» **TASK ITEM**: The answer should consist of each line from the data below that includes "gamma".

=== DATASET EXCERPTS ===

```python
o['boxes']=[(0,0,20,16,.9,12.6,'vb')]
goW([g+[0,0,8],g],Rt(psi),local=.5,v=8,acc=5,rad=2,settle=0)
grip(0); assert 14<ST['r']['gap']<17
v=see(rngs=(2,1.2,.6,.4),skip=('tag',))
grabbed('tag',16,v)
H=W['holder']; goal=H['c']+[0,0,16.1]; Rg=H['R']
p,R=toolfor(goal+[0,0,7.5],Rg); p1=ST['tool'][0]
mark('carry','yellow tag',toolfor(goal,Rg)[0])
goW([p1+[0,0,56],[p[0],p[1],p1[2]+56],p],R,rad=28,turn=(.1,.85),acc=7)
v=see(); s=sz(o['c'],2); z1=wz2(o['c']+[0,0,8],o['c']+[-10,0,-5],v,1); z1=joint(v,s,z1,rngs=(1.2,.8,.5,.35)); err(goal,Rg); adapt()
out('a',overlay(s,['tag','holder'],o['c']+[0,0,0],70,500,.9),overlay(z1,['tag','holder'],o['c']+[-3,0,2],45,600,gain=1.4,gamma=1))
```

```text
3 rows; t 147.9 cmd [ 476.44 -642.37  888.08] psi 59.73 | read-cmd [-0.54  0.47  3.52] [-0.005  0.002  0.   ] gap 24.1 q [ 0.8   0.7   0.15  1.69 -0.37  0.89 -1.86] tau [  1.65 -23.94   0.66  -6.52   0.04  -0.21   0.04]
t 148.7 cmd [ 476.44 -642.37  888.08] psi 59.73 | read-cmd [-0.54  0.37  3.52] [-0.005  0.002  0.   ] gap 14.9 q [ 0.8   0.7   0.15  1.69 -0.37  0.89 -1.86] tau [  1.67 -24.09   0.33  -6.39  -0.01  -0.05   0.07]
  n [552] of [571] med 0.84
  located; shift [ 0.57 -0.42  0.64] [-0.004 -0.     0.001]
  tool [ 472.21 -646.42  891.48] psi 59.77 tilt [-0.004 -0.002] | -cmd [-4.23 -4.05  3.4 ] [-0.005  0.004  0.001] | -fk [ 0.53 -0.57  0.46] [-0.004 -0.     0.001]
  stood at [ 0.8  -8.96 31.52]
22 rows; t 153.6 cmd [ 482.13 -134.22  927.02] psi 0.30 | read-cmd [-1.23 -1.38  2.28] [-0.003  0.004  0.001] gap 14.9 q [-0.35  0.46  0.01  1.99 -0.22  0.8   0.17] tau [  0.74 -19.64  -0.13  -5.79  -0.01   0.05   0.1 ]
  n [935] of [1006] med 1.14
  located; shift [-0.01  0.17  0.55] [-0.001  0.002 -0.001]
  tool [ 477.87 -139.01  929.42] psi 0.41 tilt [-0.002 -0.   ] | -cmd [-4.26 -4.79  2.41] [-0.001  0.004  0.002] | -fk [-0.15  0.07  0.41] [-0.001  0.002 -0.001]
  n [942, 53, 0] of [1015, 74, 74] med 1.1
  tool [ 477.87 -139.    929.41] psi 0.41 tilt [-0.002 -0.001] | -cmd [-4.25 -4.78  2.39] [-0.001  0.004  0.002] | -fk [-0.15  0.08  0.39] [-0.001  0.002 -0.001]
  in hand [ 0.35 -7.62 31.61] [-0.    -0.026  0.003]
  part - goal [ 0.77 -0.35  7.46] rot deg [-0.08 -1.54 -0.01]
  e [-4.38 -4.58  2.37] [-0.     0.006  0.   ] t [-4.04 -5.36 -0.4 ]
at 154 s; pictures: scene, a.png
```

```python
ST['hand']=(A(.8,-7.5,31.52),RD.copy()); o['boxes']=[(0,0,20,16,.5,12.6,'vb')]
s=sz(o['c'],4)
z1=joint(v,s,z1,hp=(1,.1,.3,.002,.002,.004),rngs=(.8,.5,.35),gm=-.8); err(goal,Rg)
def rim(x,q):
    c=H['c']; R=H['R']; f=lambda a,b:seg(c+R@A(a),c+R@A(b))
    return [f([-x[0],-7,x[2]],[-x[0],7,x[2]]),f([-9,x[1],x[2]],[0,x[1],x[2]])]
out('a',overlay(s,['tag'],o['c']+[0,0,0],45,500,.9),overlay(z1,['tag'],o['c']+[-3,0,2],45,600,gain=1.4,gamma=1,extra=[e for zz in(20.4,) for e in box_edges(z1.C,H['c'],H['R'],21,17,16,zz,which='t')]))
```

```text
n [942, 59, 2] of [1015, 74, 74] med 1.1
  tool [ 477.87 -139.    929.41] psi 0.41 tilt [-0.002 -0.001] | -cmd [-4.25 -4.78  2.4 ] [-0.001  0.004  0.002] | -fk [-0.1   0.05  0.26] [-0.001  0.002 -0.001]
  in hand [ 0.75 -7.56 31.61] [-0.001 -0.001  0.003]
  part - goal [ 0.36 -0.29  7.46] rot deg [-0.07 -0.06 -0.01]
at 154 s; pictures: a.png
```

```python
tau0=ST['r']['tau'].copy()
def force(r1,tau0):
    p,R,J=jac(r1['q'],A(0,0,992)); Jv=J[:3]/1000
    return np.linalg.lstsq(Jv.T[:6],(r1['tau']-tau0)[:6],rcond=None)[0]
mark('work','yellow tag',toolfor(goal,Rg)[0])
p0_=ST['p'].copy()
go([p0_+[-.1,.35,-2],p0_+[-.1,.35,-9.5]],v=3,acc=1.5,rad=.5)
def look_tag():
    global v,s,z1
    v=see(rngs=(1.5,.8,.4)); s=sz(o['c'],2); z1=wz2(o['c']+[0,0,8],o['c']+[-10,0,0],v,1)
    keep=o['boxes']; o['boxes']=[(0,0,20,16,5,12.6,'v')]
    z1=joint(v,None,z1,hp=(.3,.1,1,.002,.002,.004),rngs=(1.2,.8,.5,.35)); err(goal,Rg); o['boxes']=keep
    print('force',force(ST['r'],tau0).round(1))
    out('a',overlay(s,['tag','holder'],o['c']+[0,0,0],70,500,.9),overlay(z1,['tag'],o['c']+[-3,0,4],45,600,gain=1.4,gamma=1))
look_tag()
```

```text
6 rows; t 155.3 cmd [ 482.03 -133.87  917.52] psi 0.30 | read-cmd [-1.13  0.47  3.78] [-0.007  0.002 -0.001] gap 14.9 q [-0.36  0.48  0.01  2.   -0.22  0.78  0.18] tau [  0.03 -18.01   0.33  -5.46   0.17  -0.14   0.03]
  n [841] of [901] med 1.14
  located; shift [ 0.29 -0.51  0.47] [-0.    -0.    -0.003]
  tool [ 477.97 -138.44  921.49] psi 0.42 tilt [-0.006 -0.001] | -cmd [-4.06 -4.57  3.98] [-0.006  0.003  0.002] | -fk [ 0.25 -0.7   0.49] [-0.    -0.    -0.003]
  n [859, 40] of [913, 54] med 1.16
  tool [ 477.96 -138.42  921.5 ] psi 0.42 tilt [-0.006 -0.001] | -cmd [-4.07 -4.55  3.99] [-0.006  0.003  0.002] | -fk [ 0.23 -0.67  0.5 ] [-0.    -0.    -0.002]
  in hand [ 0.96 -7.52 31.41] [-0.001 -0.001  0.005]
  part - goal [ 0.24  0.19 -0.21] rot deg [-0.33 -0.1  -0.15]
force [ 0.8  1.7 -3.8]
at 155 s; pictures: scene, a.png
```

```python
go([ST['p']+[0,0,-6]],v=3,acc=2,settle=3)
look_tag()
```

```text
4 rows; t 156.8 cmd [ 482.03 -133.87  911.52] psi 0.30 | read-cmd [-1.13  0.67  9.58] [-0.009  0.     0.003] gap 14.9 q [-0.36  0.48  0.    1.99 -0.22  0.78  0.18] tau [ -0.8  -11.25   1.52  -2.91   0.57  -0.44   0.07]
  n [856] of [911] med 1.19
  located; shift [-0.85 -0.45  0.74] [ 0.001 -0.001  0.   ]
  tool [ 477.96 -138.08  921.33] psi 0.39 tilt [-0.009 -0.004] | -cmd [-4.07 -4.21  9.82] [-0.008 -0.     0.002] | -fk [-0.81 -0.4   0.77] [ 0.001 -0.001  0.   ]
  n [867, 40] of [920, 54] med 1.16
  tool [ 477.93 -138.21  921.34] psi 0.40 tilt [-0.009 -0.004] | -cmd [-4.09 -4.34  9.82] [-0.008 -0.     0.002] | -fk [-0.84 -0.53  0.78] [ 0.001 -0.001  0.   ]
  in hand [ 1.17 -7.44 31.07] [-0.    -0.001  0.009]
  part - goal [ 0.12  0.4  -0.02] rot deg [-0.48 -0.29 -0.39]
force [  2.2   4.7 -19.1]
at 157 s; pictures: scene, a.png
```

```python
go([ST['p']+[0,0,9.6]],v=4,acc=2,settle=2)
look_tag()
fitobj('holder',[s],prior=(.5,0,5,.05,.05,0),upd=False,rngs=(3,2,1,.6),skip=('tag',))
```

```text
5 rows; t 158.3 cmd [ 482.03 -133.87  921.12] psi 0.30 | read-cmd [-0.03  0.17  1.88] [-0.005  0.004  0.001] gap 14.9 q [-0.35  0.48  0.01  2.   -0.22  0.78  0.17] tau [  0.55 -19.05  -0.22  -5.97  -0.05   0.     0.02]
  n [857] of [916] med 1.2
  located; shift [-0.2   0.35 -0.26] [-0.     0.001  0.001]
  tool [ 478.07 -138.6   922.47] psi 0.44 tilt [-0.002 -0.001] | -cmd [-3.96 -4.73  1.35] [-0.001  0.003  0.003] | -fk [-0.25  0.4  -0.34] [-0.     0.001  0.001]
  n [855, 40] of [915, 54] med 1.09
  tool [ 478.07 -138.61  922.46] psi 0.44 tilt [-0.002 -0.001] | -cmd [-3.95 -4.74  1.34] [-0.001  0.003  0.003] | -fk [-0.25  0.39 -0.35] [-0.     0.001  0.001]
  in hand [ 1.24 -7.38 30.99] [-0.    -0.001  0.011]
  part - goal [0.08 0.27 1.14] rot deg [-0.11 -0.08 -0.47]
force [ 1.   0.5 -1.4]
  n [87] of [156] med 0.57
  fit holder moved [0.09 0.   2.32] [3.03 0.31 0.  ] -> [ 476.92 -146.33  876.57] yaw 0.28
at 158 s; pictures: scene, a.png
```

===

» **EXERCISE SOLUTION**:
out('a',overlay(s,['tag','holder'],o['c']+[0,0,0],70,500,.9),overlay(z1,['tag','holder'],o['c']+[-3,0,2],45,600,gain=1.4,gamma=1))
out('a',overlay(s,['tag'],o['c']+[0,0,0],45,500,.9),overlay(z1,['tag'],o['c']+[-3,0,2],45,600,gain=1.4,gamma=1,extra=[e for zz in(20.4,) for e in box_edges(z1.C,H['c'],H['R'],21,17,16,zz,which='t')]))
    out('a',overlay(s,['tag','holder'],o['c']+[0,0,0],70,500,.9),overlay(z1,['tag'],o['c']+[-3,0,4],45,600,gain=1.4,gamma=1))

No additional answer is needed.